REVIEW: COMMA | BY JENNIFER STILL

BookThug | May 2017 | 164 pages | $20.00 | Purchase online

Review by Cam Scott

Jennifer Still’s latest is a tender document of writing-through: through a traumatic family episode, and through the text of another, foregrounding the bodily saliency of each. In the meticulous title sequence, ‘comma’ denoting both a lived and written interval, Jennifer Still lovingly commemorates the time of her brother’s coma with the patience of a scrapbooker and archivist. Coming across a copy of his handwritten field guide of prairie grasses, Still begins to read for company, and then commences to write as accompaniment, “for motion, life, the raw breath of my brother’s long dream,” she explains:

In this field, the vast page between my brother’s silence and my vigil ear, a voice balanced on a tuft of grass; a seedpod dragged up a whole field behind it’ silique drifted into soliloquy.

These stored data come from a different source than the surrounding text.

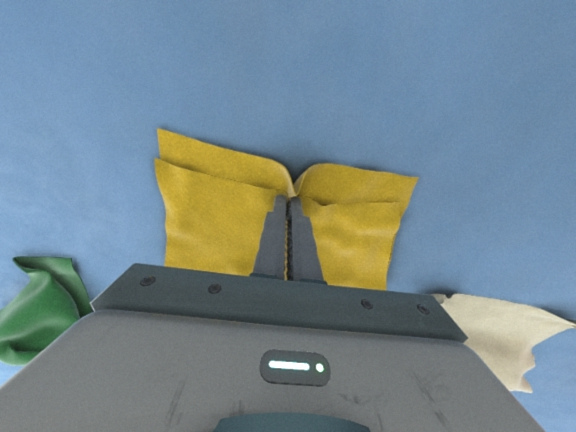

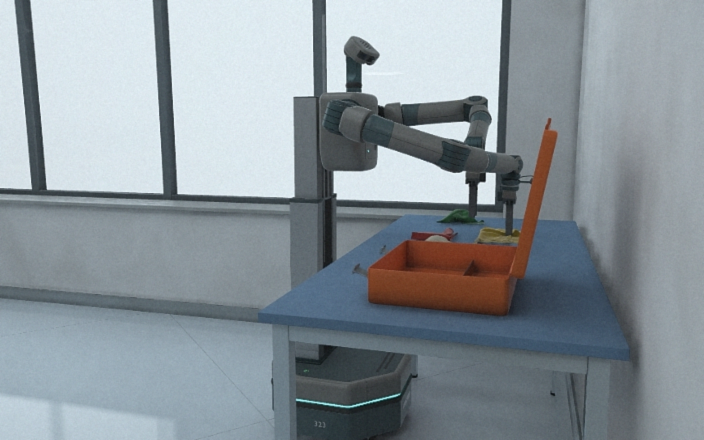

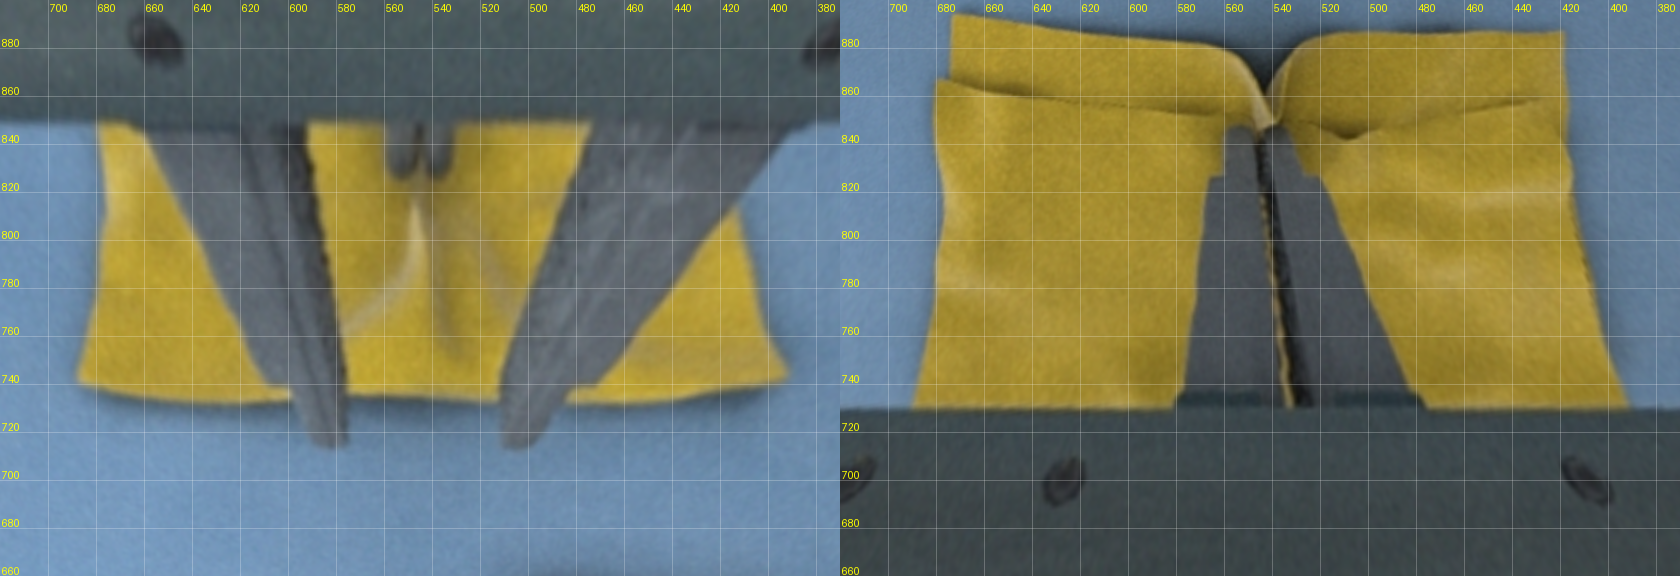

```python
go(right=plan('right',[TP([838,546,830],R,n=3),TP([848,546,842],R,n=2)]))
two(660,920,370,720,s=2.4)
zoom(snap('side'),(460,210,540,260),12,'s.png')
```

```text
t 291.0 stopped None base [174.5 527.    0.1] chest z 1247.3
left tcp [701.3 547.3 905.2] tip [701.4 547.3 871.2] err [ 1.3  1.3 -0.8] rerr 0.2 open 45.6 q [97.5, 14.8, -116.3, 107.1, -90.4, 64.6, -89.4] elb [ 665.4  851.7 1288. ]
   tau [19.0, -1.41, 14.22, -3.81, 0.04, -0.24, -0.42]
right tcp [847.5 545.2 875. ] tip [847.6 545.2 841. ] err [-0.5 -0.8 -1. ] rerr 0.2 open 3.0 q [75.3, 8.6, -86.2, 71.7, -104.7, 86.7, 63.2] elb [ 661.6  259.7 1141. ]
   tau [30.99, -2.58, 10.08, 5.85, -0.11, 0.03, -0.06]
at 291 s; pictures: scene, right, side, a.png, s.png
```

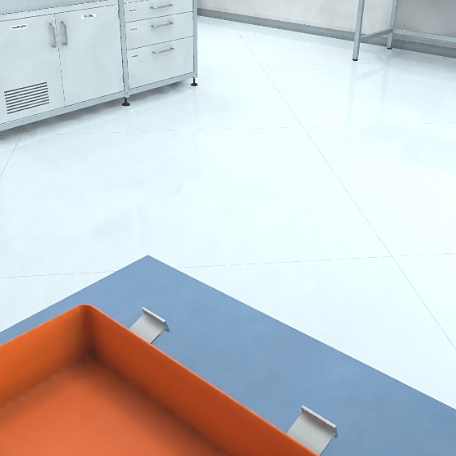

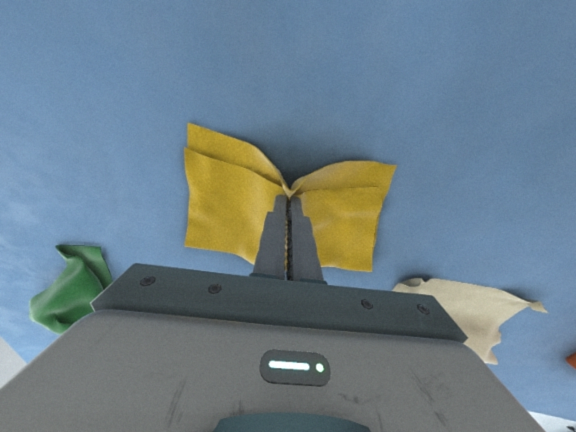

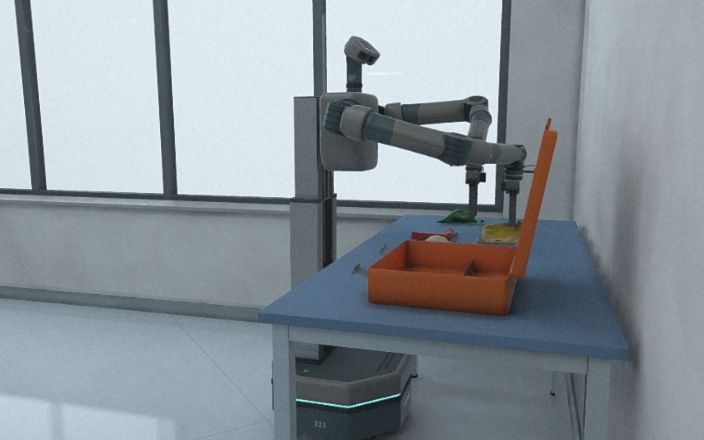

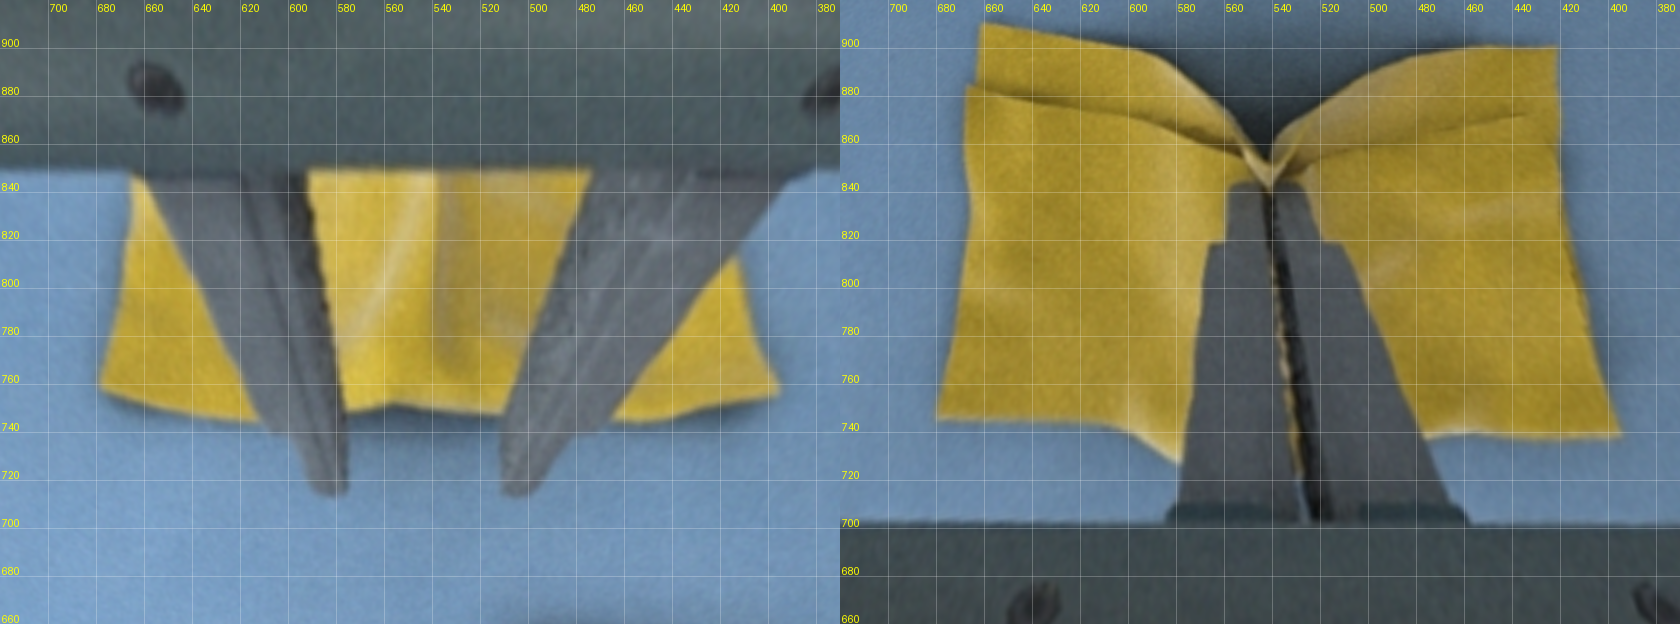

In a poetic essay, strikingly situated at a halfway point rather than as an introduction or endnotes, Still alludes to the erasure poems of Mary Ruefle: “I pick my words as if they were flowers,” Still quotes, and the poems preceding are precisely such a serendipitous bouquet. “The scrap poem is about impermanence,” Still elaborates, and the botanical referent of this overwriting furnishes us an emblem of creative decomposition. Letter-forms are analogized to pistils, petals, stamens: shapely artefacts preceding a poet’s purposes, poetic in themselves. Resemblances are suggestive, and the minimal gap between one glyph and the next is the site of so many generative, generous gaffes: this poet’s optic is both innocent and fascinated, in a manner reminiscent of bpNichol’s alphabetic obsessions: “When I read vitals all I see are vials with a cross inside.”

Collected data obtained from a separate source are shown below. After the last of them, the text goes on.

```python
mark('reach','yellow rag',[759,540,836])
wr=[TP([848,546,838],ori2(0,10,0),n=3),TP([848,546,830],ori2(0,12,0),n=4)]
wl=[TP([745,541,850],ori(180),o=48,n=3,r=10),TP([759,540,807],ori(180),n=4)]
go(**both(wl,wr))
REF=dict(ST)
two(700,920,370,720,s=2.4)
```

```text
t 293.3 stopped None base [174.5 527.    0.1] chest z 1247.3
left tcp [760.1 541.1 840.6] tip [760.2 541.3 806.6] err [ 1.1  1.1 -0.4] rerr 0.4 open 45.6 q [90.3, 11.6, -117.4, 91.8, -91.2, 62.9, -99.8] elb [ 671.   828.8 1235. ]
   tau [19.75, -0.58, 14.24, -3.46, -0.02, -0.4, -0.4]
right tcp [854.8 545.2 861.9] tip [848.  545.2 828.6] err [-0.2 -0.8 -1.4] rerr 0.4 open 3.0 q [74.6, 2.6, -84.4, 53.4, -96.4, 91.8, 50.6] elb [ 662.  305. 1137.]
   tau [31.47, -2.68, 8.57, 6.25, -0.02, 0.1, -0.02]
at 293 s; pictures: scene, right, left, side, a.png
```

Many of my favourite pages of this collection are in the third section, ‘SWARM,’ collecting undersized facsimiles of Still’s collage works on looseleaf paper. Sentences are glued onto the page (“The poem is self-adhesive,” Still writes elsewhere) in visual allusion to the regurgitative work of nesting birds and insects, symbols of domicility analogized by visual proximity to the anatomical heart and its chambers. Still employs needle and thread throughout these tactile poems, her line literally passing through the page, as in the poem photographed below, where a bolt of red intersects the script of a murmured benediction, ‘LIVE,’ as an IV threads a vein.

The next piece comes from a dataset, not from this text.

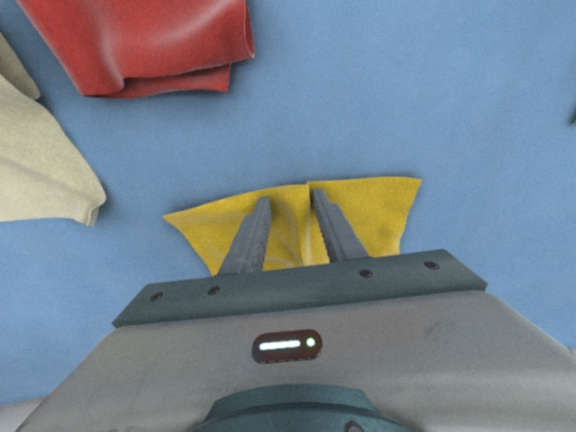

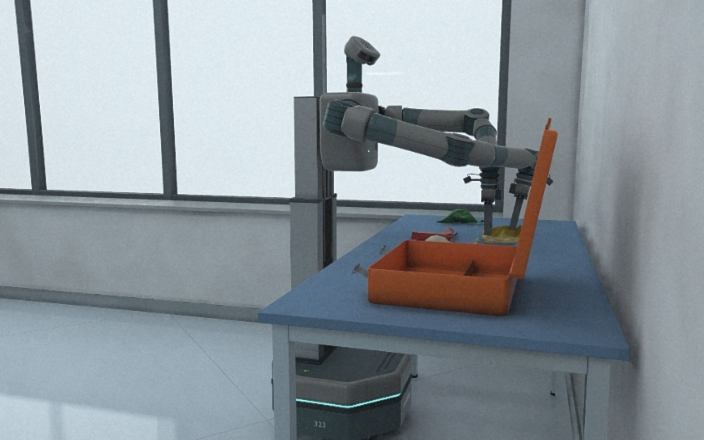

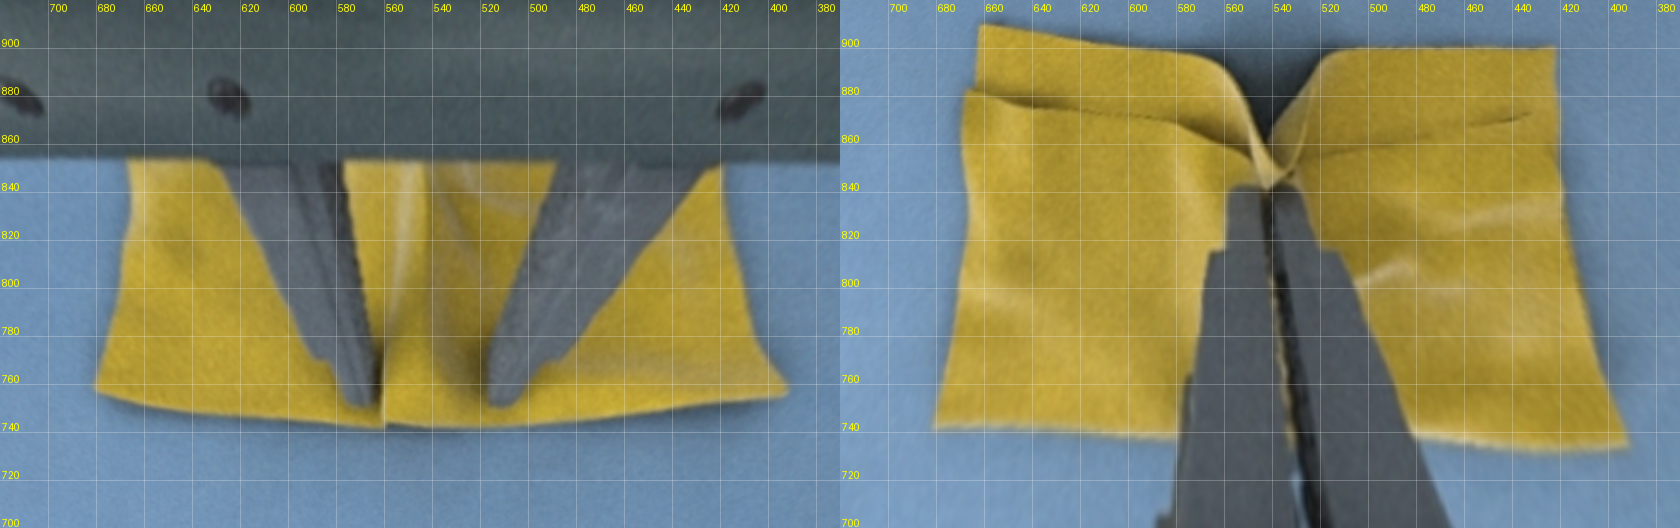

The materiality of these poems is foregrounded in several nesting registers: the ink on the page of the book is a named presence (“the last hue to print/when the toner runs dry”) and the paper gapes behind. The spatial arrangement of the poems in the final section, perhaps preserving the chance placement of the excavated words, calls to mind a divinatory means. In this poetic, words are discoveries as much as decisions, such as the slant rhyme (‘sheds/seed,’ ‘black/fleck/cheek’) cutting across the poem ‘HAREBELL’:

.              Your blue eye sheds

.              a single black

                                        seed.            All it takes

is a fleck

on your cheek                one eyelash

.                                                               rattled

.                                                               from its lantern

                                         to hyphenate

The poem-constellation is abstracted to visual noise on the facing and final page, an asterism preserving only penmarks; only what is a pause amid prevailing silence? The poem seems to allude to a subpersonal punctuation, impatient markings on the page denoting time spent. The granular silence of the poem crackles on the page, like a cloud of gnats, recalling lines from the poem ‘BALD-FACED’: “Emptiness, you have far more body than I imagined. What is breath but the parceled, celled interiors. The thin-coiled rheostatics of swarm?”

To end then on a pencilled swarm, or spittle of a living breath, with an ellipsis, is to affirm the basis of poetic thought in the inarticulate that is supposedly its limit; in those signs of life exceeding scripture, in the pause promising more; in the miniature event, a spark.